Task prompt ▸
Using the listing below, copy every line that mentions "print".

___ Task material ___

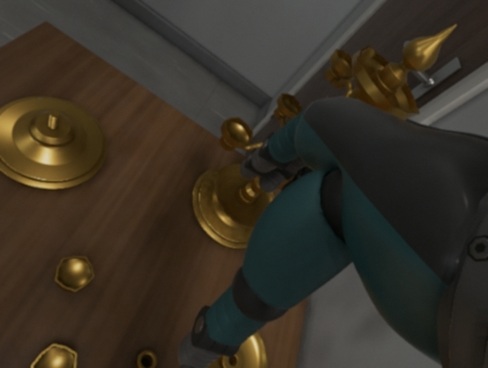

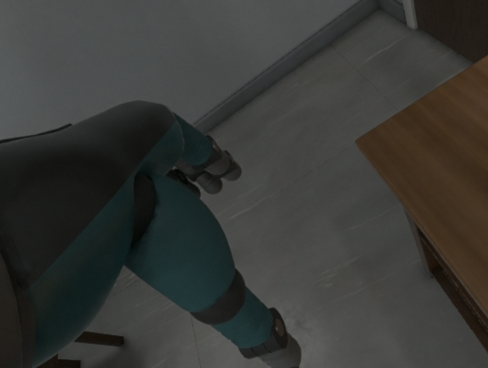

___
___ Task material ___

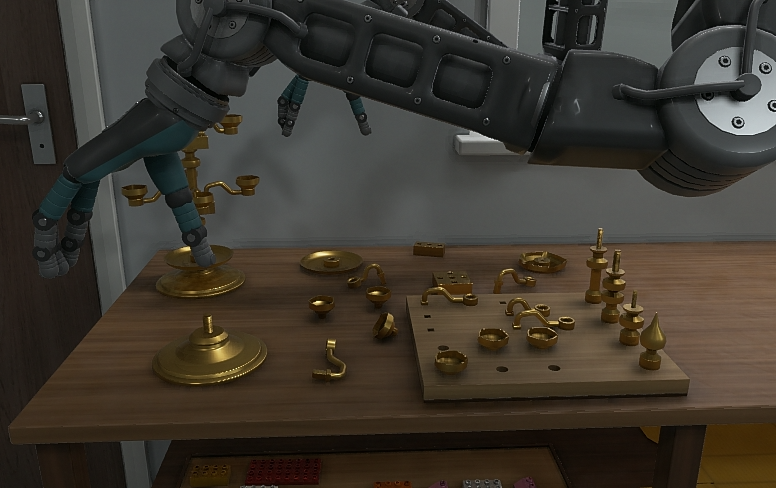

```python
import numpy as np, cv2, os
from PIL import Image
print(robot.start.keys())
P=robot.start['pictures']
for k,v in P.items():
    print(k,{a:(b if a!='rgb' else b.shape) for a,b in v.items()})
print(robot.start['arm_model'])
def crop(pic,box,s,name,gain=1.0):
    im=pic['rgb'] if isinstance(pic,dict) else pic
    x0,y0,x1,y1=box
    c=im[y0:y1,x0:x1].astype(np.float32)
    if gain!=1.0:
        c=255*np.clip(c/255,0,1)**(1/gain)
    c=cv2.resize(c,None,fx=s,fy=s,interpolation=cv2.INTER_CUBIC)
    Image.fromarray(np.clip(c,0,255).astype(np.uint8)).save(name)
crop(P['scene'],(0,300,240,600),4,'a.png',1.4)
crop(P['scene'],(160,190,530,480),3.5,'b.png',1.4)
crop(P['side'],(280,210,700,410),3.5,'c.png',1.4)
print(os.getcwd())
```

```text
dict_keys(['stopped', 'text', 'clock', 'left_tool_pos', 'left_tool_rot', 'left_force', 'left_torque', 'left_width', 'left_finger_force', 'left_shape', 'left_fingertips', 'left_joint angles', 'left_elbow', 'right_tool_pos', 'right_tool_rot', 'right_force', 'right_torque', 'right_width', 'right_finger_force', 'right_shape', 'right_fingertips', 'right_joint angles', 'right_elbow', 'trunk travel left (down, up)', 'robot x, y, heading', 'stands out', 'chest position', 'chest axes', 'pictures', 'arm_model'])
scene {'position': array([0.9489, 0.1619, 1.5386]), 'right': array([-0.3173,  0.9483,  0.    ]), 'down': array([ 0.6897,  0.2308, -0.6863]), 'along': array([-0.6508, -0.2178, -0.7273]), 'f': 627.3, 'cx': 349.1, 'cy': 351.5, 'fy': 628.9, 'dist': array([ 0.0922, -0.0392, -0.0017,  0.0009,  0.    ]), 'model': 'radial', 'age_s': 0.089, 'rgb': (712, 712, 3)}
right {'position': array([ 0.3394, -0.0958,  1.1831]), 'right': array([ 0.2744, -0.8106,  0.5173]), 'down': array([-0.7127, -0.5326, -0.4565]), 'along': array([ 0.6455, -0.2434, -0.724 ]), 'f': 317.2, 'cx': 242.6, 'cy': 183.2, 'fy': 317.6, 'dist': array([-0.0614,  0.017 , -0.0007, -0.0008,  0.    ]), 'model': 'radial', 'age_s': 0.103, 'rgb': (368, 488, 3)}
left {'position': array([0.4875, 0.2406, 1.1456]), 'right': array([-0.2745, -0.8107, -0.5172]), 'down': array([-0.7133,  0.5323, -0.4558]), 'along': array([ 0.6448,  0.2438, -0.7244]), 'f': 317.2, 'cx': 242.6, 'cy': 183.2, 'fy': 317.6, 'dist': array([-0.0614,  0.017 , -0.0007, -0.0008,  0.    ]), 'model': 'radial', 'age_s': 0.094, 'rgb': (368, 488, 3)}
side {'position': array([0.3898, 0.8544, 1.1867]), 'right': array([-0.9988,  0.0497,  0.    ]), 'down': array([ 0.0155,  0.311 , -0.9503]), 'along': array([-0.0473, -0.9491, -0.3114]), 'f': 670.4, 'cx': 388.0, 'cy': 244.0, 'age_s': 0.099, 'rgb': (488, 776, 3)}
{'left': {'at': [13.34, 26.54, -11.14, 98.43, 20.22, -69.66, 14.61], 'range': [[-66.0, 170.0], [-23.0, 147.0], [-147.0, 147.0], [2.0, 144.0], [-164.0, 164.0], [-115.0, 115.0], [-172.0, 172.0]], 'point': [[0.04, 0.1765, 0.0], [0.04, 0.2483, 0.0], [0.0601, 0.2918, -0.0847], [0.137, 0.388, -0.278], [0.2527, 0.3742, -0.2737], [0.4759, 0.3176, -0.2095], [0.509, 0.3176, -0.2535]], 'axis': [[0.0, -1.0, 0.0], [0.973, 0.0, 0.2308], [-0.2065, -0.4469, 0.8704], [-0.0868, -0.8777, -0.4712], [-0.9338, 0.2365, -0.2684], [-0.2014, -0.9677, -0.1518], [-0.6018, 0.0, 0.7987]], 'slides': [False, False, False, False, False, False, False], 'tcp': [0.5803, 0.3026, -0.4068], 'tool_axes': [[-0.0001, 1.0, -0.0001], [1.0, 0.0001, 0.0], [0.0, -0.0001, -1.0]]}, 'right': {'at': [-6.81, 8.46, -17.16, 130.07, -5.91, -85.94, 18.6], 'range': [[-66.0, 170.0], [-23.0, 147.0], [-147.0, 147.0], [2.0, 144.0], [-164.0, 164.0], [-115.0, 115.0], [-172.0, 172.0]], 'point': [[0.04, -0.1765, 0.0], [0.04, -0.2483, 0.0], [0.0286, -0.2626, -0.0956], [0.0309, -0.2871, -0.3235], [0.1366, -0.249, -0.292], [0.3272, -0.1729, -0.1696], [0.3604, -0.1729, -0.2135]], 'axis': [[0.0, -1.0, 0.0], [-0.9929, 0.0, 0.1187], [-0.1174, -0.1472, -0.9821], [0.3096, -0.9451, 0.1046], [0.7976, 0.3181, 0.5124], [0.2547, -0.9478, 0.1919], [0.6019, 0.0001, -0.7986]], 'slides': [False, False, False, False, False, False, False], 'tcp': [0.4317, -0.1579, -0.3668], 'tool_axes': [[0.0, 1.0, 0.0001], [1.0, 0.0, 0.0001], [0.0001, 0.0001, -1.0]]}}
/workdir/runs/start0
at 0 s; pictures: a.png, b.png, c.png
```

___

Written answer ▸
print(robot.start.keys())
    print(k,{a:(b if a!='rgb' else b.shape) for a,b in v.items()})
print(robot.start['arm_model'])
print(os.getcwd())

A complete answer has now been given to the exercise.